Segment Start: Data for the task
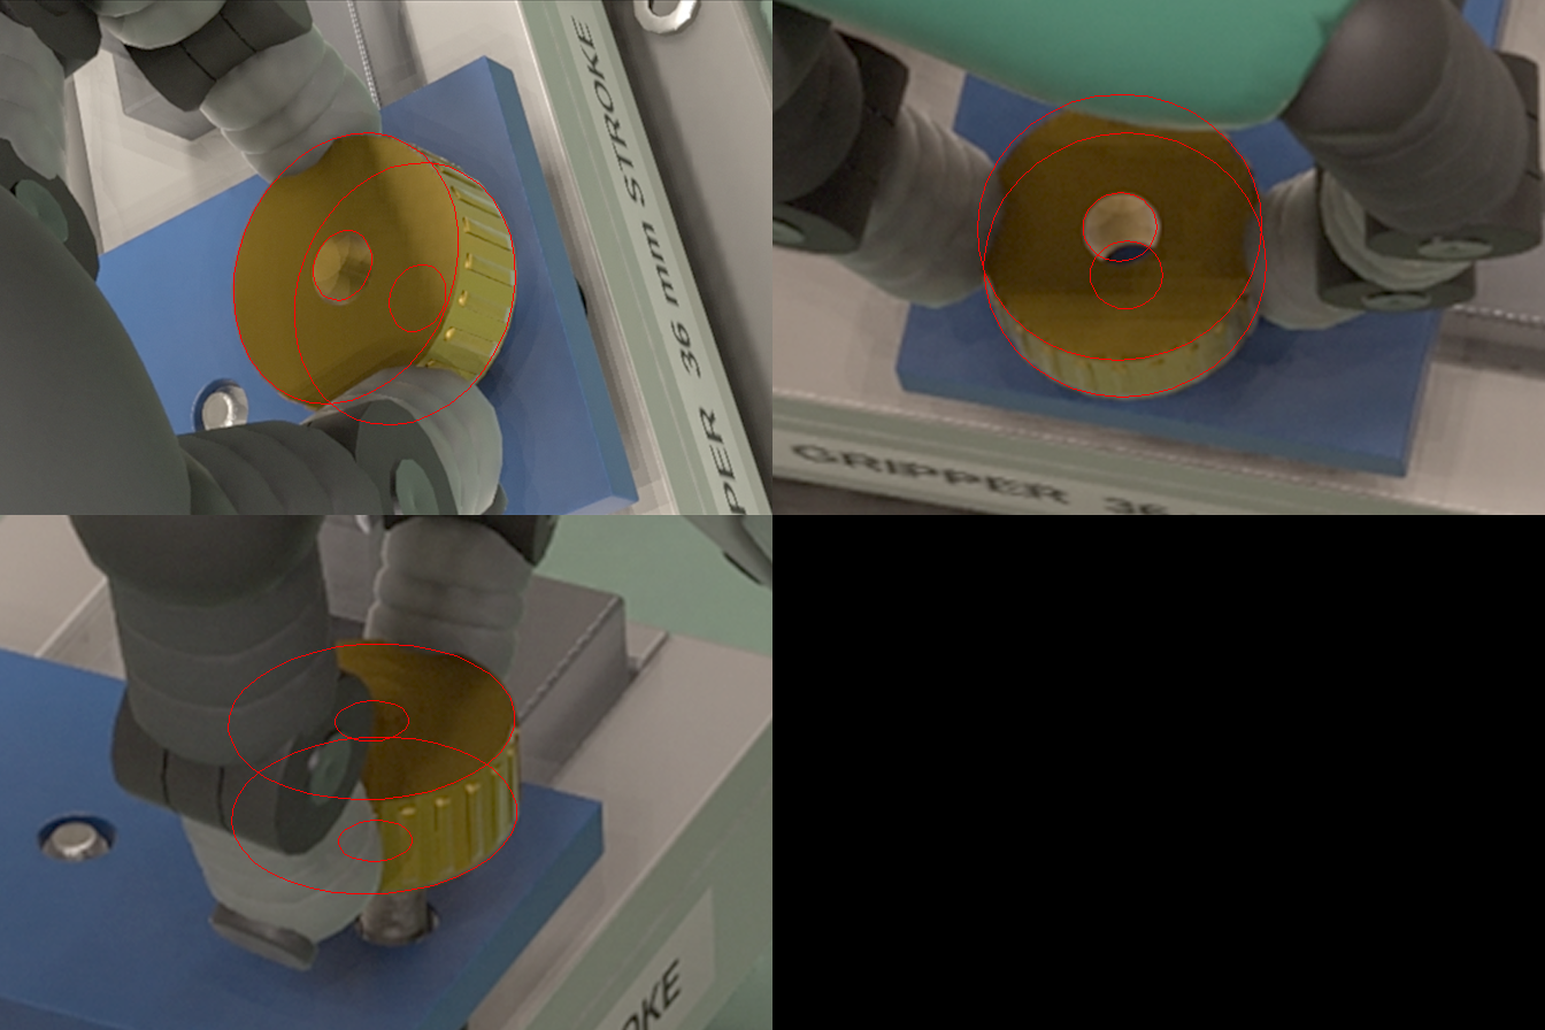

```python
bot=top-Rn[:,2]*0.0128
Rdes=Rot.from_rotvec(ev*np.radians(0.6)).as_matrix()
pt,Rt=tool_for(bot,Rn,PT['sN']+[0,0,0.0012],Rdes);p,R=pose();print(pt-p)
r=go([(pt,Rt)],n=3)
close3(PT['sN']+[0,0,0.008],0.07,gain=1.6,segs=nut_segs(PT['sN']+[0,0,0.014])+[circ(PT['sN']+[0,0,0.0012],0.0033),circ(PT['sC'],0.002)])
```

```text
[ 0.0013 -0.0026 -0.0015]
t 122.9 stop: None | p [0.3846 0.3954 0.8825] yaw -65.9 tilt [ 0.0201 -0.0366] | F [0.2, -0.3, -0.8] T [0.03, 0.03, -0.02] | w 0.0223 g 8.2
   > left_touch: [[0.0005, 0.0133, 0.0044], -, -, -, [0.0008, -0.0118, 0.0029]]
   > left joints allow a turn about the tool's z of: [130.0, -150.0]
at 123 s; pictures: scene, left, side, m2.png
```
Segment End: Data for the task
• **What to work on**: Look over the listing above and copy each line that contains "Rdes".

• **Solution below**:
Rdes=Rot.from_rotvec(ev*np.radians(0.6)).as_matrix()
pt,Rt=tool_for(bot,Rn,PT['sN']+[0,0,0.0012],Rdes);p,R=pose();print(pt-p)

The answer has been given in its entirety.